We laid dad to rest with the rest of the Dawson family at the New Hempstead Cemetery, next to his older brother Bill. Now all the brothers were together with their mother and father. Mom stayed at White Avenue about another year, but was not happy. One day she called me down to her apartment for a talk. She said that there were things going on that I should know about, that my wife was hardly ever home, and neither were the kids. She had heard screaming on the telephone for hours on end. She also knew that we were arguing a lot and that things weren’t right with Sharan and me. She was right, a lot of things were wrong. I had given my wife basically a free rein to run the house. We had a joint checking account and the same savings account also. Working at the power house, I was making between eight hundred and one thousand dollars a week, big money for 1975. Sometimes I would even make more than that, if we had to work on Sundays, ten and twelve hours a day, I could make up to two thousand for the week. This money I thought was going to paying the bills for the house, car payment and utility bills. I came to find out that the phone bills were ranging between two hundred and three hundred and fifty dollars a month.

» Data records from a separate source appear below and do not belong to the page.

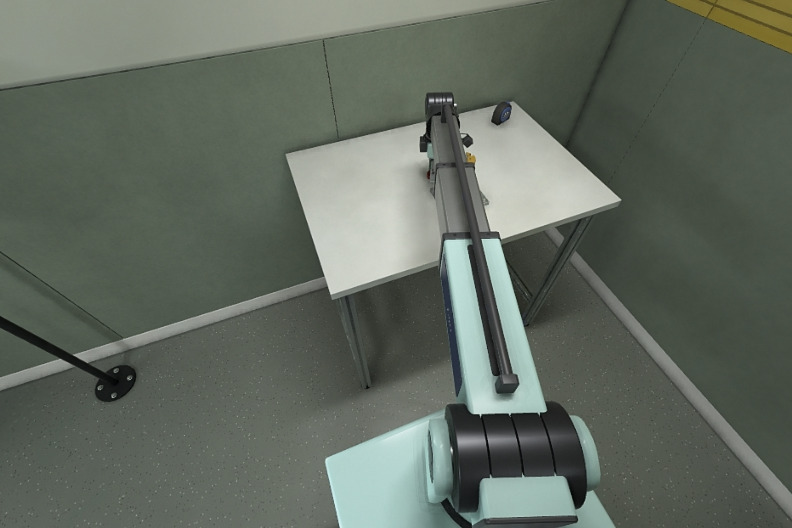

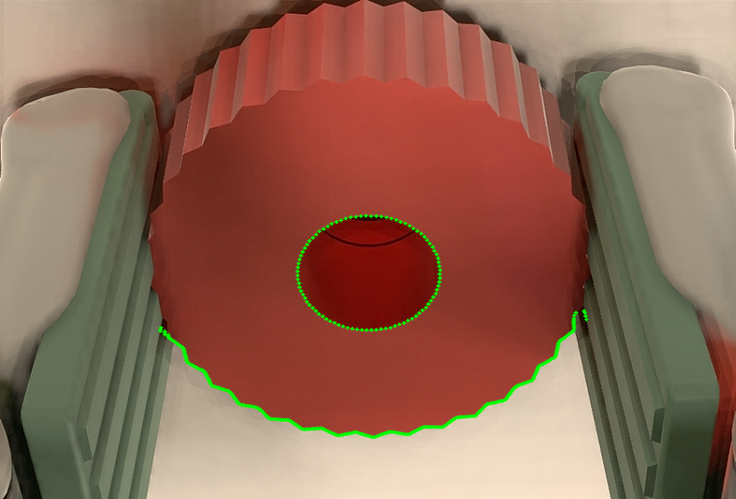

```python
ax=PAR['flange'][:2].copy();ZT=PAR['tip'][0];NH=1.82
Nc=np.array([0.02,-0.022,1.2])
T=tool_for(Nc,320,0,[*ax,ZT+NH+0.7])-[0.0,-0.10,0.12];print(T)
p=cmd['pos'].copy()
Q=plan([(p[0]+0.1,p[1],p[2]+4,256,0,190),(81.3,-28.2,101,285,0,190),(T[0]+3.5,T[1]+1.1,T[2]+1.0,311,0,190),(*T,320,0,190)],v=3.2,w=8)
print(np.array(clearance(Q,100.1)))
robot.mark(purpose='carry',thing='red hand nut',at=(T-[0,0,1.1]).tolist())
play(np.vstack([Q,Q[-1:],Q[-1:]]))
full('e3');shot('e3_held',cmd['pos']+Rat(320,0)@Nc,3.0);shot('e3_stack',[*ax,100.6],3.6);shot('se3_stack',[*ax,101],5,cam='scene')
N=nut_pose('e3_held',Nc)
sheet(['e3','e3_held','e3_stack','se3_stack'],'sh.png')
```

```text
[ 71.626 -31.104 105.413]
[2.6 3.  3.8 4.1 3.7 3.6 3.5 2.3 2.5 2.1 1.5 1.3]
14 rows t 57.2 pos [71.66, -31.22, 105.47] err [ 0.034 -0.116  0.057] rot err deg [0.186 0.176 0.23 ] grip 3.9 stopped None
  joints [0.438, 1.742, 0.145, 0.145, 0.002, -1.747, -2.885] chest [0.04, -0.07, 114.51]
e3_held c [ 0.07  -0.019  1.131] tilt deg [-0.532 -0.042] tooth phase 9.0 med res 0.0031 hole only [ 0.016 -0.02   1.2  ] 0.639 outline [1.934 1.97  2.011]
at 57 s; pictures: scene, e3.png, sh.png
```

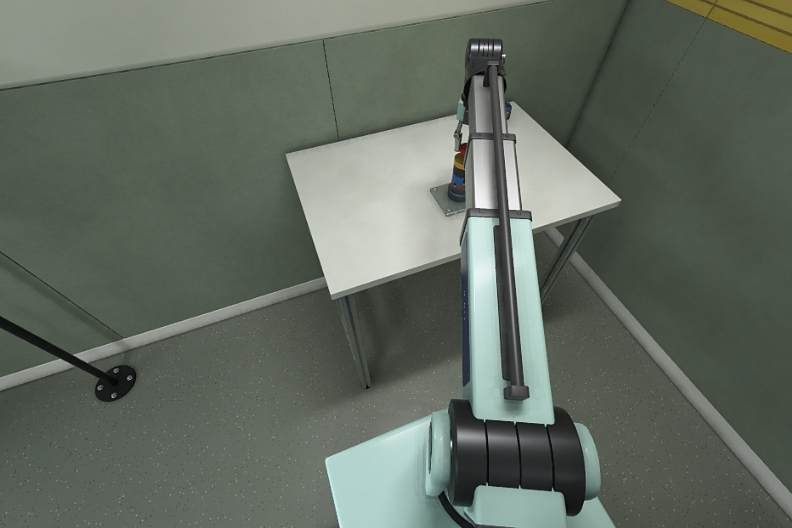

Mostly overtime calls to her mother’s house. To say that I was mad to find these things out was an understatement. I questioned my wife about these things, and couldn’t get any direct answers. All I got was bull shit. Well I did a lot more checking on our finances and found that our checking account was close to empty. I was making great money; she was driving a school bus, and we were broke.

I could see that I wasn’t getting any straight answers as to where all the money had gone, and to this day I have my own ideas but I can’t prove a thing. I knew in my heart, what was going on. The straw that broke the camel’s back was the morning we woke up and somebody stole our brand new 1973 Pontiac station wagon out of our driveway. I called the police, they came to the house and filled out the report and left. About an hour later, the police called, they found the car, it was repossessed and it was sitting at the bank in NEW JERSEY, where I had borrowed the money for the car. Come to find out that the payments were four months overdue and had called rapidly and spoke to Mrs. Dawson about the problem, and apparently were getting the same bull shit answers I was getting. Well I had to float a quick loan from a friend, to bail the car out and also had to pay an extra one hundred and fifty dollars towing fee. Things were not good at White Avenue. I tried not to bring this crap up in front of the kids; they knew a lot more than I did, apparently. It didn’t do any good talking about it anymore, I couldn’t get any truth. I was being lied to and deceived too. I was at the end of my rope. I was going to make a move but I didn’t know which way to go. I told mom that we would look for another place for her. She was not happy in this house and knew what was going on. She had seen all this before, years ago with dad, him being dominated by his mother, Mary Dawson, the same as Sharan was being controlled by her mother, because of the bad feelings that she still had towards me.